W cieniu twierdzy recenzja

"W cieniu twierdzy" Kamila Cudnik

WYBÓR REDAKCJI
Autor: @S.anna ·4 minuty
2022-11-30
Skomentuj
12 Polubień
Oto Toruń. Rok 1904. Zabór pruski. Trwa akurat wojna rosyjsko-japońska, a w polskich mieszkańcach Torunia zaangażowanych w konspirację rodzi się nadzieja, że osłabienie rosyjskiego imperium wpłynie korzystnie na szanse na odzyskanie przez Polskę niepodległości

Główny bohater, Walter von Offenberg, zostaje zesłany z Berlina na prowincję do Festung Thorn z powodu skandalu związanego ze śmiercią jego żony. Kupuje ziemię i pałac, zlicytowany od poprzedniego właściciela za długi i poznaje kobietę - Luizę Zagórską, córkę poprzedniego właściciela majątku, Polkę i patriotkę, która z powodu katastrofy materialnej, w którą popadła jej rodzina, zmuszona była przerwać naukę w Paryżu i wrócić do domu.

W noc świętojańską dochodzi do okrutnej zbrodni - na cmentarzu zaszlachtowana zostaje młoda dziewczyna. Co więcej, jedenaście lat temu dokładnie w tym samym miejscu, także podczas kupalnocnej zabawy, w bardzo podobnych okolicznościach zginęła inna młoda kobieta. O co chodzi? Dlaczego akurat tej nocy ktoś atakuje? Czy te zbrodnie są ze sobą powiązane, czy to po prostu fatalny przypadek?

Śledztwo prowadzą oczywiście władze niemieckie, ale i Luiza, i von Offenberg, jak się okazuje, są w jakiś sposób wplątani w wydarzenia i chcąc nie chcąc angażują się w dochodzenie.

Od czasu traumatycznego doświadczenia, jakim było dla mnie zapoznanie się z, ekhm, dziełami Marcela Woźniaka do książek, których akcja rozgrywa się w Toruniu podchodzę więcej niż ostrożnie i bardzo, bardzo nieufnie. Toruń to jest moje miejsce na ziemi, jestem torunianką w piątym pokoleniu (a mówię tylko o tych pokoleniach, na które, że tak to ujmę, mam papiery), kocham to miasto w sposób absolutnie zaślepiony i cierpię widząc, co zrobili z nim na kartach swych powieści niektórzy literaci (oraz boję się sprawdzać, co może zdarzyć się u tych, których dopiero poznaję).

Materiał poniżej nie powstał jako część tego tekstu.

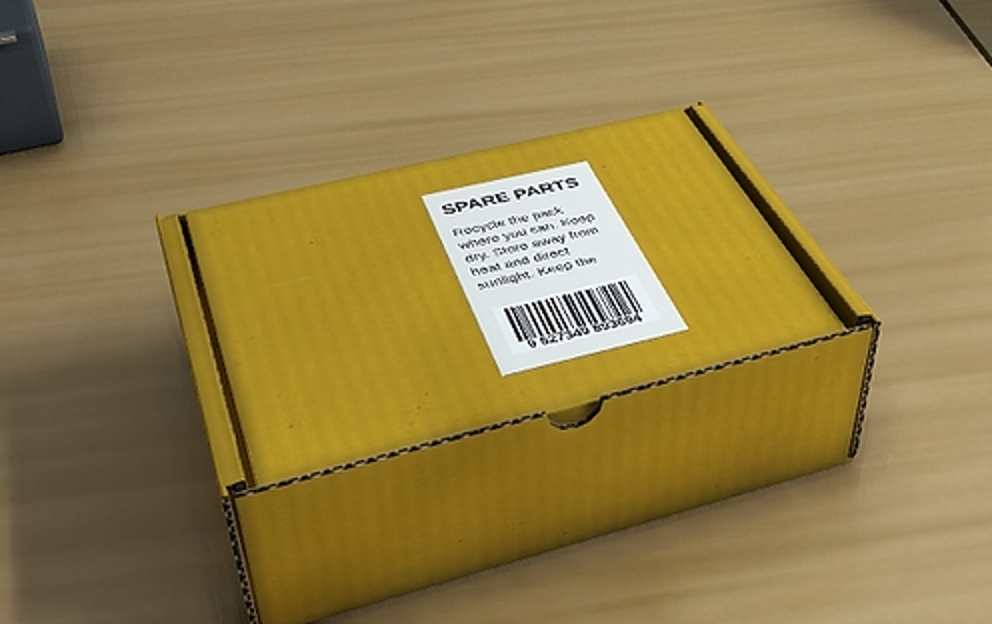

Na szczęście nie jest to ten traumatyzujący przypadek. Owszem, zdarzają się w tekście sformułowania niezręczne ("Wyszli śledzeni trzema parami oczu"), błędy językowe ("Niedaleko rozległo się szczekanie psa, ale zaraz ucichło, rozpoznając zapewne właścicielkę kroków zmierzających do bramy"), czy wręcz Wielkie Zagadki Bytu ("Dzień był krótszy o godzinę od najkrótszego dnia w roku i słońce zachodziło o dziewiątej"), ale w sumie całość czyta się szybko i dość płynnie, chociaż - i to uważam za spory błąd - nigdzie, ani na okładce, ani na stronie tytułowej nie ma żadnej informacji, że "W cieniu twierdzy" jest częścią pierwszą... z dwóch? trzech?..., wskutek czego ja na przykład zaczęłam czytać najpierw część drugą i błyskawicznie pogubiłam się i w treści, i mnogości nazwisk (i nie ja jedna, wydawca też miał problem: "Bruno patrzył uparcie na Rustofa", wyjaśnię, że Bruno Rustof to jest jedna osoba, która mogłaby ewentualnie uparcie patrzeć sama na siebie w lustrze) nim się zorientowałam, że zaczęłam lekturę od środka. Bez trudu mogę sobie wyobrazić złość tych czytelników, którzy, pewni, że czytają zamkniętą całość, dotrą do końca powieści i zostaną osłupiali z masą nie podomykanych wątków oraz z jednym już nie dość, że nie domkniętym, ale otwartym na sam koniec wręcz na oścież.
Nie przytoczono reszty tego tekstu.